A Note on Sight Words
There are two types of sight words. Those developed in the process described just above are true sight words. You see them and you know them. Put another way, your visual system takes in the word from the page, sends its image to the brain, and neurons rapidly fire down the ventral pathway, and you then instantly recognize the word as cat. Decoding it is no longer required.
Then there are the sight word lists. Those words are not intended to be decoded. They are to be memorized.
But memorization can take many routes. One child might associate the word cat with his pet. Another might associate it with a person who has a cat. There are an unlimited number of ways for a child to devise some mnemonic that he thinks will help him remember a word.

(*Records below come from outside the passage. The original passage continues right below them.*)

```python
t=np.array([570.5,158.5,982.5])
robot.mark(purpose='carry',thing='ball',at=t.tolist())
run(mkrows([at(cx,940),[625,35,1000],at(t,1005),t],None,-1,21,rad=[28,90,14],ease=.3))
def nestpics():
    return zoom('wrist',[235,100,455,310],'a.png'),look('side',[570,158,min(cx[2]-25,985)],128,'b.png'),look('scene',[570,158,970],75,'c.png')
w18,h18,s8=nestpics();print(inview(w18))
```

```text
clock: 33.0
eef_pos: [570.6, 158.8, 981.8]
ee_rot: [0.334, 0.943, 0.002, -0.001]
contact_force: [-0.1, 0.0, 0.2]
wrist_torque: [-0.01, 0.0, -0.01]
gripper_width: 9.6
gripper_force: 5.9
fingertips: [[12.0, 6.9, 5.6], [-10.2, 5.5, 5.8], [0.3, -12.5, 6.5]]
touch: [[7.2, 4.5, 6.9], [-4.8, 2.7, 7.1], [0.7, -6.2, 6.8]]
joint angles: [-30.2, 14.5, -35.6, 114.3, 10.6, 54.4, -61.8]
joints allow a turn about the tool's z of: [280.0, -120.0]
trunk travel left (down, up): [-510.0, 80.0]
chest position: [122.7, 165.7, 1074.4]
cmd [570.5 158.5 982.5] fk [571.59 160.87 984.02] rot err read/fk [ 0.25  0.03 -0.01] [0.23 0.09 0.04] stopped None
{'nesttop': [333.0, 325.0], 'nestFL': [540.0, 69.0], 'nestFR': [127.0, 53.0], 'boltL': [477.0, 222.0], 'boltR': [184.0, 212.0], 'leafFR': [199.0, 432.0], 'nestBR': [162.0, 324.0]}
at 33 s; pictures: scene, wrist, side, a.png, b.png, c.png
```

Unfortunately for comprehension, this sort of memorization isn't taking place in the ventral pathway of the left brain. No, it's a right brain activity and the right side of the brain is where comprehension occurs. So, as each memorized word is encountered, the reader has to interrupt the story line to retrieve a memorized word using whatever device he's created to do so. Then it's back to the story line until the next memorized word is encountered, which is often.
This is why people who read without using phonics show brain activity in a different area of the brain than people who built their automated sight word vocabulary with phonics. And it's also why those who've used the phonics pathway usually end up having better comprehension ability. The right side of their brain is keeping track of the story without being interrupted by having to drag out memory cues for "sight" words.
Summing Up
An effective course of vision therapy will be expensive, but it will train your child's eyes to work together well, and it will build his visual perceptual skills so that all that reading practice can more easily result in automatic word recognition. Following vision therapy, your child might still need an intensive phonics course, but it is likely to finally be effective for him.
Our suggestion, if reading instruction is failing your child, is to locate a developmental optometrist in your area and have your child evaluated to see if he would benefit from vision therapy. I have personally seen dozens of children where vision therapy enabled them to finally be able to absorb the phonics instruction that I provided.
Also, you can use this Vision Assessment Checklist to get some idea whether your child might be one of many with vision issues that interfere with learning to read. If that's the case, he doesn't have dyslexia; he has a condition that can, in all likelihood, be fixed permanently.